Je suis ravie de vous accueillir au sein de ce lieu de découverte et de rencontre qu’est le musée du Quai Branly, « Là où dialoguent les cultures ». Si le séminaire est européen, l’enjeu des contenus créatifs est universel. Il est donc particulièrement symbolique que vos échanges puissent se tenir dans un lieu voué à la diversité des cultures et du dialogue des civilisations.

Dans mille ans, peut-être, dans un musée tel que celui-ci, présentant cette fois l’histoire de la civilisation occidentale, nous trouverons les traces de l’ère « Pré-numérique », des vinyles, des cassettes audio, des VHS ! Des témoignages de ce qu’étaient les pratiques culturelles avant la grande mutation technologique du début du XXIe siècle. Mais notre grand défi aujourd’hui, c’est de faire en sorte que les créateurs et les amateurs d’œuvres culturelles ne deviennent pas, prématurément, des pièces de musée.

C’est tout l’enjeu du séminaire qui va nous réunir pendant ces deux jours : donner aux artistes et au public la place à laquelle ils ont droit dans l’univers numérique.
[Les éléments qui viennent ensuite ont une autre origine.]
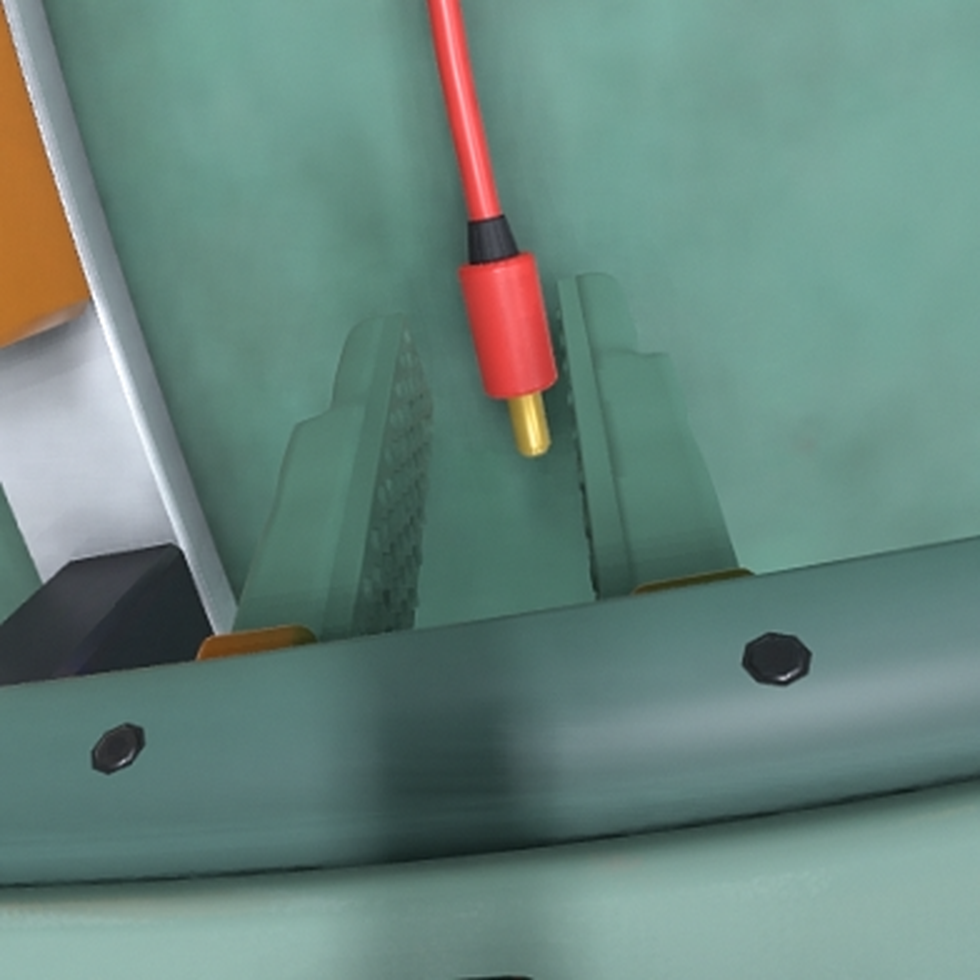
Et, de façon plus générale, faire en sorte que tous les acteurs économiques, ceux des industries culturelles aussi bien que des réseaux de communication, issus de tous les pays de l’Union européenne, bénéficient équitablement du développement d’Internet comme circuit de distribution privilégié des biens culturels.

En évoquant la culture, les économistes parlent d’une « économie de prototype », parce qu’une œuvre est le reflet de la singularité de son créateur.
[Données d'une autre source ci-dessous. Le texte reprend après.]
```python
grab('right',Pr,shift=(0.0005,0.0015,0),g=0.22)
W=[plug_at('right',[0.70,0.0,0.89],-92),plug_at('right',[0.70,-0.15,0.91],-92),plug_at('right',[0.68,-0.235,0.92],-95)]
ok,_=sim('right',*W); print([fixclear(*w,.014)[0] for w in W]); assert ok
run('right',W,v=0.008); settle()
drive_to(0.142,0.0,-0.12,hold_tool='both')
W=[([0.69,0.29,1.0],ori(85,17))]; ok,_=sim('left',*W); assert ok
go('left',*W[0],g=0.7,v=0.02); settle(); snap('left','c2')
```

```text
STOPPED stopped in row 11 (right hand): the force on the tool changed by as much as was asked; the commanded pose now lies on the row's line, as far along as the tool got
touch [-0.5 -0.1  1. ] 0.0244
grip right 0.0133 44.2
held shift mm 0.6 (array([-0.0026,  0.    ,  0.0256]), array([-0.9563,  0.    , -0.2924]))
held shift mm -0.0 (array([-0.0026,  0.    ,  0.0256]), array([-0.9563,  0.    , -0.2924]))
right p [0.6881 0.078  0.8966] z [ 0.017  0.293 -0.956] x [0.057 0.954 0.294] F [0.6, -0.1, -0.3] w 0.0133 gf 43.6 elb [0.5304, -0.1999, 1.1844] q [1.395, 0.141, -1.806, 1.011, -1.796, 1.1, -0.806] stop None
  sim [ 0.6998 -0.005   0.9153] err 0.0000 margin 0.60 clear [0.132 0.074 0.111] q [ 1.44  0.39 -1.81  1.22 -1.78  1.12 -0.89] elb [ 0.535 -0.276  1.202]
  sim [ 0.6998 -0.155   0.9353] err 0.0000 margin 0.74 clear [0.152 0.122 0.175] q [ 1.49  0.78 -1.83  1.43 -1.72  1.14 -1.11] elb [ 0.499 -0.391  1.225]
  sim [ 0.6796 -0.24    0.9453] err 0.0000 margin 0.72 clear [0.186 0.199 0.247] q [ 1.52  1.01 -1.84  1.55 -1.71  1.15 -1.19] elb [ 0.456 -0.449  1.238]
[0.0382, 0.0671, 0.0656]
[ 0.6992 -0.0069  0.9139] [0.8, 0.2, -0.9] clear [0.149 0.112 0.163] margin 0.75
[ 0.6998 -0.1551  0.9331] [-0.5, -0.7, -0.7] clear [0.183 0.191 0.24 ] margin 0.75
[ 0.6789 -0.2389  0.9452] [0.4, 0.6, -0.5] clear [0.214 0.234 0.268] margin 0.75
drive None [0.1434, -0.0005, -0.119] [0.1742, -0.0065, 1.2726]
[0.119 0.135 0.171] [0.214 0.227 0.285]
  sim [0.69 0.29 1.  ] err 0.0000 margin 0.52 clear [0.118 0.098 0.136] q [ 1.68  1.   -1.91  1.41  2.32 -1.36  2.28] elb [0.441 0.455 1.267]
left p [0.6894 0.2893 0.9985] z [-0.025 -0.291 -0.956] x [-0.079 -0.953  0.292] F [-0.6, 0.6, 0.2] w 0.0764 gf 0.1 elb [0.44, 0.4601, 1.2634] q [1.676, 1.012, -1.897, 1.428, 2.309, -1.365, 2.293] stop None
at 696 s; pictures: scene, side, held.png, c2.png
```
L’œuvre possède en outre cette propriété éminemment démocratique de pouvoir être vue, écoutée, appréciée, sans rien perdre de sa valeur, en restant entière et disponible pour de nouveaux spectateurs, de nouveaux mélomanes, de nouveaux lecteurs. Pour rémunérer cette offre, pour financer la poursuite du processus de création, nous payons une place de cinéma, de concert ou encore l’entrée d’un musée, nous achetons un livre ou encore un journal.

Vous le savez, la révolution numérique a bouleversé les termes du problème de la diffusion et de la distribution des œuvres. Certes, elle constitue une chance historique pour l’accès de tous à la culture, en permettant une circulation accélérée des produits de la création. Mais elle menace également de tarir la source même de cette création, en offrant des moyens techniques inédits de contourner les droits des artistes et des entreprises qui les soutiennent.
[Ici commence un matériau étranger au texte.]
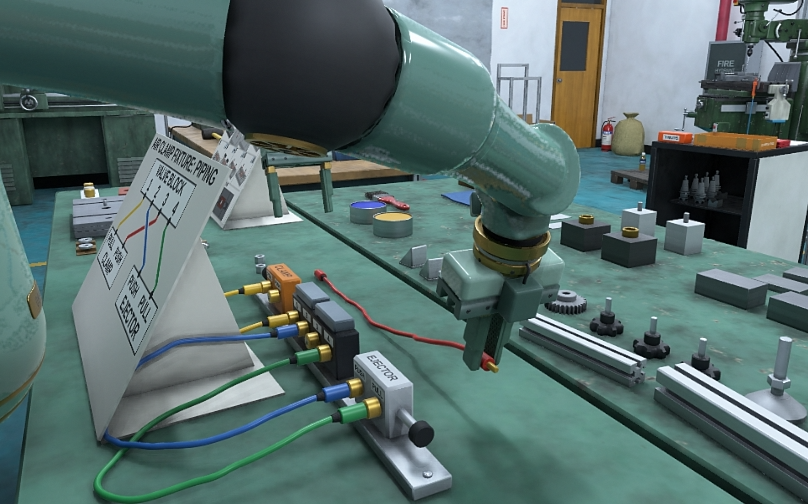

Dans tous les pays européens, il y a urgence à retrouver ou à inventer de nouveaux équilibres. Aucun acteur, pris isolément, qu’il appartienne au monde de la Culture ou à celui de l’Internet, ne détient la solution globale. Et je dirais même qu’aucun pays, pris isolément, ne la détient – puisqu’Internet ne connaît pas de frontières.

D’où la nécessité de réfléchir tous ensemble à la façon d’aider nos industries culturelles et de réseaux à s’adapter à cette nouvelle donne, à trouver des solutions adéquates, qui respectent les intérêts de tous les acteurs.

L’ampleur des enjeux – culturels aussi bien qu’économiques – justifie que toutes les dernières Présidences du Conseil des ministres de l’Union européenne aient tenues à organiser une manifestation sur les contenus en ligne. Le présent séminaire s’inscrit donc dans une véritable continuité de réflexions et d’actions communes.

Pour autant, les exigences de l’heure critique que nous vivons – avec l’effondrement de pans entiers des industries culturelles –, nous dictent de passer à une vitesse supérieure dans la conception et la mise en œuvre de solutions concrètes. Car c’est bel et bien dans un état d’urgence que nous nous trouvons. Urgence, à tirer parti du potentiel de croissance économique que représentent les contenus créatifs. Urgence à faire cesser le pillage des œuvres en ligne.

Heureusement, la multiplication des initiatives, privées et publiques, nationales et communautaires, largement convergentes, traduit une prise de conscience généralisée : il faut agir, et agir sans tarder. Je ne citerai que les plus significatives.

Je pense d’abord à la plate-forme de discussion organisée par la Commission européenne, avec les parties prenantes, dans la foulée de sa communication du 3 janvier de cette année. Et je remercie par avance Gregory PAULGER, qui nous rendra compte de l’avancement de ses travaux.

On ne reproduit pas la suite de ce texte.